In realtà sulle grandi questioni della politica internazionale,Papa Francesco ha mantenuto posizioni molto ambigue.Ad esempio l’Ucraina. Non ha mai espresso una reale solidarietà verso chi resiste all’invasione russa. Nessuna parola chiara sulle stragi di civili a Bucha e Mariupol. Mentre accadevano atrocità indicibili,lui rilanciava la narrativa per cui era la Nato a fare pressione,ad "abbaiare" ai confini russi e piuttosto che condannare l'aggressore russo,chiedeva all'aggredita Ucraina di "di alzare bandiera bianca e di negoziare".

Sull'altro conflitto in corso a Gaza Papa Bergoglio ha giustamente denunciato le morti civili,ma non ha mai chiesto ad Hamas di arrendersi,di liberare gli ostaggi, di smettere di usare i bambini come scudi umani.Non ha mai detto una parola chiara su questo,giungendo,anzi,a chiedere di verificare se Israele non stesse compiendo un "genocidio".

Anche in altri campi e su altri temi Bergoglio ha mostrato la sua ambiguità.Nei suoi 12 anni di pontificato,egli ha saputo comunicare,anche rompendo i riti ingessati della Chiesa guadagnandosi così un favore popolare.Così,ad esempio,come quando,rispondendo alla domanda di un giornalista affermò: “Se uno è gay e cerca il Signore,chi sono io per giudicarlo? Non si devono discriminare queste persone”.Quelle parole sembravano un’apertura della Chiesa cattolica alle persone della comunità LGBTQI+.Anni dopo,però,si scatenò una  bufera mediatica per altre sue parole,per quel richiamo a tenere fuori dai seminari le persone gay,perché lì “c’è già troppa frociaggine”.Parole che asfaltavano quella precedente,presunta apertura.

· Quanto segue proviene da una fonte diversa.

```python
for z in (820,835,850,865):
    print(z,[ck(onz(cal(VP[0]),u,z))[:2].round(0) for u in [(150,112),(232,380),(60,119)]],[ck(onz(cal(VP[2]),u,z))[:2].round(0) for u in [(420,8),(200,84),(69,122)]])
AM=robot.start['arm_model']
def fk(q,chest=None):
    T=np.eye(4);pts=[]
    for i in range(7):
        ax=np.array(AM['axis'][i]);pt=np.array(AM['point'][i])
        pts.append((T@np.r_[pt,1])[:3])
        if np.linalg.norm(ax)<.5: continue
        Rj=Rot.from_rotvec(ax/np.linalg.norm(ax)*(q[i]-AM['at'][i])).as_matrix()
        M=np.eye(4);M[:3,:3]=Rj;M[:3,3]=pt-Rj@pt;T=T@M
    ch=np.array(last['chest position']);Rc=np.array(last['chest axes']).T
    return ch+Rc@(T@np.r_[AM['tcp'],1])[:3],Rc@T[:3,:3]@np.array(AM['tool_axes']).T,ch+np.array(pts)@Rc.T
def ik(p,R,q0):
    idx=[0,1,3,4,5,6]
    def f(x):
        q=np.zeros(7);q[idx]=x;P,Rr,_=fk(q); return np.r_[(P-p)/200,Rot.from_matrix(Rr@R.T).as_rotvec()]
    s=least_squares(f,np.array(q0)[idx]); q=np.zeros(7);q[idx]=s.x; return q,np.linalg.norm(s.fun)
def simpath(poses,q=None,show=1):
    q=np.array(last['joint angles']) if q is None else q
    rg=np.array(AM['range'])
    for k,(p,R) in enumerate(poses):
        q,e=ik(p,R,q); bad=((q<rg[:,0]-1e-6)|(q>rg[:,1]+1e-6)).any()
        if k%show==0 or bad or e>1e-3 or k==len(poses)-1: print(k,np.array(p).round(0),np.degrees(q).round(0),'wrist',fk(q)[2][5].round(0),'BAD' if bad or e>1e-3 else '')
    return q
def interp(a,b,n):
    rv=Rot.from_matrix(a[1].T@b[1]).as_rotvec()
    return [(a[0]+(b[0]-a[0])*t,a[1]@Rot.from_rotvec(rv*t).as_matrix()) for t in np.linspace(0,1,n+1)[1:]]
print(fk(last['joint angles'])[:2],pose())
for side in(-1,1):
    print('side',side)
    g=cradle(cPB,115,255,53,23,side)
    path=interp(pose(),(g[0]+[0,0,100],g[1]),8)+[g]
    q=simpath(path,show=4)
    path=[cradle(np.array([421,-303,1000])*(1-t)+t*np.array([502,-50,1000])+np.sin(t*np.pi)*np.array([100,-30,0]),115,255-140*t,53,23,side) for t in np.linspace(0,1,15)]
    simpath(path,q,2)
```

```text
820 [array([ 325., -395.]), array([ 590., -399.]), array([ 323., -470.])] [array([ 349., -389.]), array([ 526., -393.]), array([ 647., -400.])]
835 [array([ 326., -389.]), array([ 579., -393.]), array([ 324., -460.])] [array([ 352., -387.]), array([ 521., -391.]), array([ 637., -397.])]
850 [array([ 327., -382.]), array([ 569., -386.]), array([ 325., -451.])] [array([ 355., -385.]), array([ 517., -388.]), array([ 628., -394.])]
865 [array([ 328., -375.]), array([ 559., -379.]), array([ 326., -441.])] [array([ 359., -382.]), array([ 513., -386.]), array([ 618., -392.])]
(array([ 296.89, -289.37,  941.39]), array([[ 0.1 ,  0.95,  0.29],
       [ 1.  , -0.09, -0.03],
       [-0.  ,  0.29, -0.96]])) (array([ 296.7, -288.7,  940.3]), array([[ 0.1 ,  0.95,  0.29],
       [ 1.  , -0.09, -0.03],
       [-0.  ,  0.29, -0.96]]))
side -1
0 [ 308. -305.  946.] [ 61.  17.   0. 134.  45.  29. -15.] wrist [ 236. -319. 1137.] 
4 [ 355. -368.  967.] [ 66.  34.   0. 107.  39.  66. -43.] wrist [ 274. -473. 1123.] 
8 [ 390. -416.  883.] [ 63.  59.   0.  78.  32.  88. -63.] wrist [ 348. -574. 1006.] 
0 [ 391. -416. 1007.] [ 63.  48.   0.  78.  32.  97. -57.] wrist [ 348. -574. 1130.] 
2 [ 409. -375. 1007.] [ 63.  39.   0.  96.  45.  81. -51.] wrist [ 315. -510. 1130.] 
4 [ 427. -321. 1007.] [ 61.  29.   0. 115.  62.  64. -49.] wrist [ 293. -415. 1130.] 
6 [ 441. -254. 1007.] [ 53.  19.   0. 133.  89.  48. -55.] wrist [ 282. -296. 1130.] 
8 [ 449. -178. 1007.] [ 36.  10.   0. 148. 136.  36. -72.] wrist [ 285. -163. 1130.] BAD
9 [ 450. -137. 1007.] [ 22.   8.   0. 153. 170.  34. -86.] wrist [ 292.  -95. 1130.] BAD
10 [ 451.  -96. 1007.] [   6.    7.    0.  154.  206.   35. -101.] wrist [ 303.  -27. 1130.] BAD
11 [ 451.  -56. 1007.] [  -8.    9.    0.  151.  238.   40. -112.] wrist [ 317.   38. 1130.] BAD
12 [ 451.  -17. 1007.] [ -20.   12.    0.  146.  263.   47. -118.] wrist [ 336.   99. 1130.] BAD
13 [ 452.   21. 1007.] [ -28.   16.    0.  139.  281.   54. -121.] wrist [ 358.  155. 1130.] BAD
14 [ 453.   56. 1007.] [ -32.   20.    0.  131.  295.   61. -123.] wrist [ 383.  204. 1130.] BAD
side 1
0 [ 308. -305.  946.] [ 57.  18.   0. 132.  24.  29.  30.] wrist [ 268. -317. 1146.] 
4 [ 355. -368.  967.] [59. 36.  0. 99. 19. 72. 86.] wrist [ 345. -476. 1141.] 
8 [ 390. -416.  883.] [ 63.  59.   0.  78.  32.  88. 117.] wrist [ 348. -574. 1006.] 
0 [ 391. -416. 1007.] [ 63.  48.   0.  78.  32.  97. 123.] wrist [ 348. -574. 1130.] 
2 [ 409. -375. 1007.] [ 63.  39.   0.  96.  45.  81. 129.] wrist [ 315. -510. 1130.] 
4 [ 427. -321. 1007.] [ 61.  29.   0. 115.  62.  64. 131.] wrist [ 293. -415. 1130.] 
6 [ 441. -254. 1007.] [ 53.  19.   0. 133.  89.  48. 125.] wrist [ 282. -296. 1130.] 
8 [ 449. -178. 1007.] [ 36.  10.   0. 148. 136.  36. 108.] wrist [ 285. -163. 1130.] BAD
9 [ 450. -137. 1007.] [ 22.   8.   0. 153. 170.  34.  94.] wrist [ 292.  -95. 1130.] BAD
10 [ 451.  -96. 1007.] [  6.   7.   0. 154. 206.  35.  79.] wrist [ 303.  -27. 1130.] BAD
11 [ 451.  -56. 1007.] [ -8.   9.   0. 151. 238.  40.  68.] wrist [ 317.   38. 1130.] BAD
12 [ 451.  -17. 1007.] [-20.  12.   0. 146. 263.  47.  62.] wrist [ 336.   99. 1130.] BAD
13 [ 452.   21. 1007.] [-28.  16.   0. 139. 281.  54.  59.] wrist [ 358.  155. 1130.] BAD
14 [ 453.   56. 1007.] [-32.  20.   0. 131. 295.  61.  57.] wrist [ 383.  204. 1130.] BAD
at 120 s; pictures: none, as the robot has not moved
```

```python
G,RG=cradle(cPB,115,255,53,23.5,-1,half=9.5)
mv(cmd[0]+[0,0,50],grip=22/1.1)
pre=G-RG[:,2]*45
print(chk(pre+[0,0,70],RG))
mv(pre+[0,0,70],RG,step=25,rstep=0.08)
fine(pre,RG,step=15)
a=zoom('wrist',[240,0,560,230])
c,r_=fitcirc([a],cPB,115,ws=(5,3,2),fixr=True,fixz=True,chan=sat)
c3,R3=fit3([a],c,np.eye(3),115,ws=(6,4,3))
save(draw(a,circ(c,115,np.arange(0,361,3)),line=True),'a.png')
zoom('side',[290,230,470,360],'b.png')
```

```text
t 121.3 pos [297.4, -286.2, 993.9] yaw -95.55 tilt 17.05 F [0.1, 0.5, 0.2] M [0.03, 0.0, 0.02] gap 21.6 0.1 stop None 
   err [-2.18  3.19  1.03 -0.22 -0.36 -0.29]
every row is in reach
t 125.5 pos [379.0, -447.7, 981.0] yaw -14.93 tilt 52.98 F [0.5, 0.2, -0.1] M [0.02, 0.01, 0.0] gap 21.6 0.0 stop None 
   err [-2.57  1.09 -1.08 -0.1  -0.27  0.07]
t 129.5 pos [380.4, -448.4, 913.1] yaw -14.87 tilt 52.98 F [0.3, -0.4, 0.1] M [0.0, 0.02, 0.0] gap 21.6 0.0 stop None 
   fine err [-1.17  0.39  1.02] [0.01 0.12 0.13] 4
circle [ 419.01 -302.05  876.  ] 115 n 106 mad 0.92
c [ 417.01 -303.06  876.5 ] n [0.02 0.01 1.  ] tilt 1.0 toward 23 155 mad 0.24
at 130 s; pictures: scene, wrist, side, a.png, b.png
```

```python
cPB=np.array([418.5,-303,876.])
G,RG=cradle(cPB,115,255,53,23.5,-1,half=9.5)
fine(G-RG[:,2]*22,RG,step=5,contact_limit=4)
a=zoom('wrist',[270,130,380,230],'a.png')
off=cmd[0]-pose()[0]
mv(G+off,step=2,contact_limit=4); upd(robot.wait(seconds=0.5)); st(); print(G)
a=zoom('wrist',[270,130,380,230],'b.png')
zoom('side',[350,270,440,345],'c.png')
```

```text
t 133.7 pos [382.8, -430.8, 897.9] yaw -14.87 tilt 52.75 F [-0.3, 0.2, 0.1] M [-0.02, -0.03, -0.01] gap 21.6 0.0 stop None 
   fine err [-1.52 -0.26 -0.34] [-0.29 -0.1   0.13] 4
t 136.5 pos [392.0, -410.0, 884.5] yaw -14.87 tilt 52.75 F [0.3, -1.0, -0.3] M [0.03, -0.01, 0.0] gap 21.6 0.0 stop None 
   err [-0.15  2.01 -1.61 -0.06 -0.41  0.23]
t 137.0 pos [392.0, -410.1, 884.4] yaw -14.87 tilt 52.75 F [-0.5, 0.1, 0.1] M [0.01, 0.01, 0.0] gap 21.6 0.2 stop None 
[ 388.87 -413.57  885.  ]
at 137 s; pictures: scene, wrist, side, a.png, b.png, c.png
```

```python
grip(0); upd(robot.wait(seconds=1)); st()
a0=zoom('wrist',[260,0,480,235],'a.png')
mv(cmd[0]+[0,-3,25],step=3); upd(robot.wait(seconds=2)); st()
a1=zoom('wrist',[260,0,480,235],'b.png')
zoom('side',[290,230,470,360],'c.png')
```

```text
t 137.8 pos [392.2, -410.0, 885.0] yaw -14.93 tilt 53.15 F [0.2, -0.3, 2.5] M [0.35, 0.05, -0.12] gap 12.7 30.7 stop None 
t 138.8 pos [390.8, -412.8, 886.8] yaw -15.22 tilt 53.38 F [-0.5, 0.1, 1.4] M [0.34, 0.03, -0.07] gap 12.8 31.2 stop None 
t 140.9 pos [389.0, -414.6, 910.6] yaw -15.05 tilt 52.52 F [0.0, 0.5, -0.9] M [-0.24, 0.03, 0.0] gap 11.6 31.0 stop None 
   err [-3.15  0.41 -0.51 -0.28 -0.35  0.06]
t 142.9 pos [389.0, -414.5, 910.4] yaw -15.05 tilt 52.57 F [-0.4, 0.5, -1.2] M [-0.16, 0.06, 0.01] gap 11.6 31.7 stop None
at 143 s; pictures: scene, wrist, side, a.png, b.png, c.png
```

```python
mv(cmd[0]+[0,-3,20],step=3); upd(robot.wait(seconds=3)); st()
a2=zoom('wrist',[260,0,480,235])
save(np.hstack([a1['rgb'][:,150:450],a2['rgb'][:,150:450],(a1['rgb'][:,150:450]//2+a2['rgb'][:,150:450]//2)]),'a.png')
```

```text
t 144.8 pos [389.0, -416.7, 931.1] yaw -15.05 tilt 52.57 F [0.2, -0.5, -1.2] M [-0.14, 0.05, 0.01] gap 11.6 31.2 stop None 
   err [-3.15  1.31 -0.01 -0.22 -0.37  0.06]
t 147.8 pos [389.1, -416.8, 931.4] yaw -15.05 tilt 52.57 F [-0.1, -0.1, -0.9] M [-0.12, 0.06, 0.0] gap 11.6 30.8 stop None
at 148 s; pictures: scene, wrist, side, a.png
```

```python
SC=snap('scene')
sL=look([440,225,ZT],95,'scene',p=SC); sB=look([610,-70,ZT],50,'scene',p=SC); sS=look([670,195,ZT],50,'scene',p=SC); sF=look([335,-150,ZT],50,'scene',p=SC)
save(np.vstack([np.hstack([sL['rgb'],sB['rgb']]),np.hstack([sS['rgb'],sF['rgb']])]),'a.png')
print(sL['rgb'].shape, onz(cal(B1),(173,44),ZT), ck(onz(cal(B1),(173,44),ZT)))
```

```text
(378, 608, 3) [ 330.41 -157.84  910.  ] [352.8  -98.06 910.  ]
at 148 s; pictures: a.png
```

Anche sulla benedizione delle coppie divorziate o conviventi Bergoglio assunse dichiarazioni ambigue.Se in una prima fase poteva sembrare che ci fosse la possibilità della benedizione alle “coppie in situazioni irregolari e di coppie dello stesso sesso",subentrò poi un'altra ed opposta  posizione secondo la quale:"Si tratta di evitare che si riconosca come matrimonio qualcosa che non lo è»(....)e perciò sono inammissibili riti e preghiere che possano creare confusione tra il matrimonio,quale «unione esclusiva,stabile e indissolubile tra un uomo e una donna,aperta a generare figli e ciò che lo contraddice".

Nè c'è stato un significativo cambiamento nella Chiesa su temi come l'eutanasia o l'aborto.Francesco,infatti,bollò più volte l’eutanasia come un “crimine” e contro l’aborto,arrivando a definire “sicari” i medici che lo praticano.Con buona pace della laicità di uno Stato come quello italiano che nel 1978 approvò la legge 194,per il rispetto della salute e della dignità della donna e della libertà sia della donna che del medico,che può sempre avvalersi dell’obiezione di coscienza.

E allora,al di là dei tanti luoghi comuni e degli "strattonamenti" fatti in questi giorni dalla politica e dai media,si può dire che  Francesco lascerà un’impronta meno profonda di quanto promettevano i suoi grandi propositi:troppo contraddittorio, retorico e confusionario e inconsistente.La sua popolarità non lascerà un segno di trasformazione reale della Chiesa. È destinato a spegnersi con la sua morte. O a essere inglobato dalla comunicazione di un nuovo pontefice magari altrettanto presenzialista.Bergoglio ha avuto molti primati dalla sua:il primo pontefice gesuita,il primo dall’America del sud,il primo a scegliere il nome di san Francesco.Ma non certo quello di aver riformato realmente il suo gregge.